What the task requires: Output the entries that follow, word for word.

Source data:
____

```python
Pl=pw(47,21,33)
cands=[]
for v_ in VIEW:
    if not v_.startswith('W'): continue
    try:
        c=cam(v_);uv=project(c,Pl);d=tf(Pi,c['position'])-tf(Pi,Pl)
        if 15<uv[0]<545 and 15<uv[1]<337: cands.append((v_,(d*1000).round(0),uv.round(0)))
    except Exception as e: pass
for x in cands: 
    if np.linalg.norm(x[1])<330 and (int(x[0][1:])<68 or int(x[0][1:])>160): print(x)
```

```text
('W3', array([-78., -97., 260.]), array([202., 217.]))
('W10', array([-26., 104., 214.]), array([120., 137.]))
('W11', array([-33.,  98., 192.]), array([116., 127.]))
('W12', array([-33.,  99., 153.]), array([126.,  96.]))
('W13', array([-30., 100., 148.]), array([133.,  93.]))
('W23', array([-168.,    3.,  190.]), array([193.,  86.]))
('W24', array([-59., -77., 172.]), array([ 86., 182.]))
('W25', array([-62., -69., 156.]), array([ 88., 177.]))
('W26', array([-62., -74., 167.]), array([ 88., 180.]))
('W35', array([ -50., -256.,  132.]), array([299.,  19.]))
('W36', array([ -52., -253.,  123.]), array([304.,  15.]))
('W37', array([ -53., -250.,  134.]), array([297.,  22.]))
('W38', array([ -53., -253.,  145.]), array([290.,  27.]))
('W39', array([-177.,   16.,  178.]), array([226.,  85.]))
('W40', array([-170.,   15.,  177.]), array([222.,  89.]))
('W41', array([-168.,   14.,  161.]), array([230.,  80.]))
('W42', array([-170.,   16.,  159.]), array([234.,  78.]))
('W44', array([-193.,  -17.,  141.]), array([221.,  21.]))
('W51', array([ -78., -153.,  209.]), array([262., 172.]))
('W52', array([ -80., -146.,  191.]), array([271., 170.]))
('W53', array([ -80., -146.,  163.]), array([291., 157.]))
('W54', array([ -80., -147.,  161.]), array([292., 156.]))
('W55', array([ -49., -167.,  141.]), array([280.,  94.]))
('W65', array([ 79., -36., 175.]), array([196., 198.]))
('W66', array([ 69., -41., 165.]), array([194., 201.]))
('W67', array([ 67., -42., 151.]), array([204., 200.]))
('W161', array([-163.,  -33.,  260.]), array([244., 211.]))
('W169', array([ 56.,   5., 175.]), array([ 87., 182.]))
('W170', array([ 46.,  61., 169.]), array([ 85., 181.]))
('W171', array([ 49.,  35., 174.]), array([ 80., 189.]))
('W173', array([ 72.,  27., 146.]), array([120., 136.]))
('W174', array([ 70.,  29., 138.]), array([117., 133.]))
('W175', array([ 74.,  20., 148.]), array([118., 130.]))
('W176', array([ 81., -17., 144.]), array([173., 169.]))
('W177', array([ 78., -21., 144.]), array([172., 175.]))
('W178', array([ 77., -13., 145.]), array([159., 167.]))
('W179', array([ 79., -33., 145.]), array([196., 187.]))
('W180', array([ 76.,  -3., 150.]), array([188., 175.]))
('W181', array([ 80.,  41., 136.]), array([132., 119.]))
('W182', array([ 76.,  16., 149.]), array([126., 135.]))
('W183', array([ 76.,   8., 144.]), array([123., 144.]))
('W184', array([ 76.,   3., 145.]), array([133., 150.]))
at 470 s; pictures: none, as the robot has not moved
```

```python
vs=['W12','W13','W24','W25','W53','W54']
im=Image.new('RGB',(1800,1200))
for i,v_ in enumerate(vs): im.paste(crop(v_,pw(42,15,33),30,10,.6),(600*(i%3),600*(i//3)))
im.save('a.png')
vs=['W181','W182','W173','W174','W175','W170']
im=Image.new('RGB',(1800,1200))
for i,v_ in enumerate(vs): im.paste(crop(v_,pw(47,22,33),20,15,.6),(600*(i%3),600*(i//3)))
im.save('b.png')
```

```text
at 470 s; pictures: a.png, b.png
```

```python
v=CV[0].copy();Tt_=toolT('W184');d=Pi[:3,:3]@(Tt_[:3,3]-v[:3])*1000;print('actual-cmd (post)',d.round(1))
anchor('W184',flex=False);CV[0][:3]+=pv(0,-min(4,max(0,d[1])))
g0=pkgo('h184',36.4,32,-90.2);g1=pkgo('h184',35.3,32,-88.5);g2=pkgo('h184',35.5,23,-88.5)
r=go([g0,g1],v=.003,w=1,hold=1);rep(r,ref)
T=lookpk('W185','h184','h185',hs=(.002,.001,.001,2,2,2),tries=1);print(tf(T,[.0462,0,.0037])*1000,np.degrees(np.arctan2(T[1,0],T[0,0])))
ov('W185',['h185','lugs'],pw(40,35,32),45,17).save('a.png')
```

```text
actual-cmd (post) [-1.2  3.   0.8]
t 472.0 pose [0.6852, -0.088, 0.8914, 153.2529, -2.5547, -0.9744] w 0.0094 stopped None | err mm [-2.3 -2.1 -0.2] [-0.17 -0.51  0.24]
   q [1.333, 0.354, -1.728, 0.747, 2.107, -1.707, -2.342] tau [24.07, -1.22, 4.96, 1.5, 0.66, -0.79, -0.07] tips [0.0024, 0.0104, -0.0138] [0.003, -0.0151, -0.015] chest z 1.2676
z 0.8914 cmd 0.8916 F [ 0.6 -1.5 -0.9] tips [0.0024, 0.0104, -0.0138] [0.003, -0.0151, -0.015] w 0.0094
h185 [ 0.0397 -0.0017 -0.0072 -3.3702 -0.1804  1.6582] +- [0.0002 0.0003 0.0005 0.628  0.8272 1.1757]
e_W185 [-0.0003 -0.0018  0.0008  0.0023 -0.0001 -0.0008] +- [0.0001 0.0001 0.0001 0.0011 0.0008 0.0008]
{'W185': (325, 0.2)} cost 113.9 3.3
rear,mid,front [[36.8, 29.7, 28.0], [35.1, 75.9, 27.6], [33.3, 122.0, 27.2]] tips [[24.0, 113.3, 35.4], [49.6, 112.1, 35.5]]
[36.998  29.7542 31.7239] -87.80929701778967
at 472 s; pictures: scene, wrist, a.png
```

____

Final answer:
```python
Pl=pw(47,21,33)
cands=[]
for v_ in VIEW:
    if not v_.startswith('W'): continue
    try:
        c=cam(v_);uv=project(c,Pl);d=tf(Pi,c['position'])-tf(Pi,Pl)
        if 15<uv[0]<545 and 15<uv[1]<337: cands.append((v_,(d*1000).round(0),uv.round(0)))
    except Exception as e: pass
for x in cands: 
    if np.linalg.norm(x[1])<330 and (int(x[0][1:])<68 or int(x[0][1:])>160): print(x)
```

```text
('W3', array([-78., -97., 260.]), array([202., 217.]))
('W10', array([-26., 104., 214.]), array([120., 137.]))
('W11', array([-33.,  98., 192.]), array([116., 127.]))
('W12', array([-33.,  99., 153.]), array([126.,  96.]))
('W13', array([-30., 100., 148.]), array([133.,  93.]))
('W23', array([-168.,    3.,  190.]), array([193.,  86.]))
('W24', array([-59., -77., 172.]), array([ 86., 182.]))
('W25', array([-62., -69., 156.]), array([ 88., 177.]))
('W26', array([-62., -74., 167.]), array([ 88., 180.]))
('W35', array([ -50., -256.,  132.]), array([299.,  19.]))
('W36', array([ -52., -253.,  123.]), array([304.,  15.]))
('W37', array([ -53., -250.,  134.]), array([297.,  22.]))
('W38', array([ -53., -253.,  145.]), array([290.,  27.]))
('W39', array([-177.,   16.,  178.]), array([226.,  85.]))
('W40', array([-170.,   15.,  177.]), array([222.,  89.]))
('W41', array([-168.,   14.,  161.]), array([230.,  80.]))
('W42', array([-170.,   16.,  159.]), array([234.,  78.]))
('W44', array([-193.,  -17.,  141.]), array([221.,  21.]))
('W51', array([ -78., -153.,  209.]), array([262., 172.]))
('W52', array([ -80., -146.,  191.]), array([271., 170.]))
('W53', array([ -80., -146.,  163.]), array([291., 157.]))
('W54', array([ -80., -147.,  161.]), array([292., 156.]))
('W55', array([ -49., -167.,  141.]), array([280.,  94.]))
('W65', array([ 79., -36., 175.]), array([196., 198.]))
('W66', array([ 69., -41., 165.]), array([194., 201.]))
('W67', array([ 67., -42., 151.]), array([204., 200.]))
('W161', array([-163.,  -33.,  260.]), array([244., 211.]))
('W169', array([ 56.,   5., 175.]), array([ 87., 182.]))
('W170', array([ 46.,  61., 169.]), array([ 85., 181.]))
('W171', array([ 49.,  35., 174.]), array([ 80., 189.]))
('W173', array([ 72.,  27., 146.]), array([120., 136.]))
('W174', array([ 70.,  29., 138.]), array([117., 133.]))
('W175', array([ 74.,  20., 148.]), array([118., 130.]))
('W176', array([ 81., -17., 144.]), array([173., 169.]))
('W177', array([ 78., -21., 144.]), array([172., 175.]))
('W178', array([ 77., -13., 145.]), array([159., 167.]))
('W179', array([ 79., -33., 145.]), array([196., 187.]))
('W180', array([ 76.,  -3., 150.]), array([188., 175.]))
('W181', array([ 80.,  41., 136.]), array([132., 119.]))
('W182', array([ 76.,  16., 149.]), array([126., 135.]))
('W183', array([ 76.,   8., 144.]), array([123., 144.]))
('W184', array([ 76.,   3., 145.]), array([133., 150.]))
at 470 s; pictures: none, as the robot has not moved
```

```python
vs=['W12','W13','W24','W25','W53','W54']
im=Image.new('RGB',(1800,1200))
for i,v_ in enumerate(vs): im.paste(crop(v_,pw(42,15,33),30,10,.6),(600*(i%3),600*(i//3)))
im.save('a.png')
vs=['W181','W182','W173','W174','W175','W170']
im=Image.new('RGB',(1800,1200))
for i,v_ in enumerate(vs): im.paste(crop(v_,pw(47,22,33),20,15,.6),(600*(i%3),600*(i//3)))
im.save('b.png')
```

```text
at 470 s; pictures: a.png, b.png
```

```python
v=CV[0].copy();Tt_=toolT('W184');d=Pi[:3,:3]@(Tt_[:3,3]-v[:3])*1000;print('actual-cmd (post)',d.round(1))
anchor('W184',flex=False);CV[0][:3]+=pv(0,-min(4,max(0,d[1])))
g0=pkgo('h184',36.4,32,-90.2);g1=pkgo('h184',35.3,32,-88.5);g2=pkgo('h184',35.5,23,-88.5)
r=go([g0,g1],v=.003,w=1,hold=1);rep(r,ref)
T=lookpk('W185','h184','h185',hs=(.002,.001,.001,2,2,2),tries=1);print(tf(T,[.0462,0,.0037])*1000,np.degrees(np.arctan2(T[1,0],T[0,0])))
ov('W185',['h185','lugs'],pw(40,35,32),45,17).save('a.png')
```

```text
actual-cmd (post) [-1.2  3.   0.8]
t 472.0 pose [0.6852, -0.088, 0.8914, 153.2529, -2.5547, -0.9744] w 0.0094 stopped None | err mm [-2.3 -2.1 -0.2] [-0.17 -0.51  0.24]
   q [1.333, 0.354, -1.728, 0.747, 2.107, -1.707, -2.342] tau [24.07, -1.22, 4.96, 1.5, 0.66, -0.79, -0.07] tips [0.0024, 0.0104, -0.0138] [0.003, -0.0151, -0.015] chest z 1.2676
z 0.8914 cmd 0.8916 F [ 0.6 -1.5 -0.9] tips [0.0024, 0.0104, -0.0138] [0.003, -0.0151, -0.015] w 0.0094
h185 [ 0.0397 -0.0017 -0.0072 -3.3702 -0.1804  1.6582] +- [0.0002 0.0003 0.0005 0.628  0.8272 1.1757]
e_W185 [-0.0003 -0.0018  0.0008  0.0023 -0.0001 -0.0008] +- [0.0001 0.0001 0.0001 0.0011 0.0008 0.0008]
{'W185': (325, 0.2)} cost 113.9 3.3
rear,mid,front [[36.8, 29.7, 28.0], [35.1, 75.9, 27.6], [33.3, 122.0, 27.2]] tips [[24.0, 113.3, 35.4], [49.6, 112.1, 35.5]]
[36.998  29.7542 31.7239] -87.80929701778967
at 472 s; pictures: scene, wrist, a.png
```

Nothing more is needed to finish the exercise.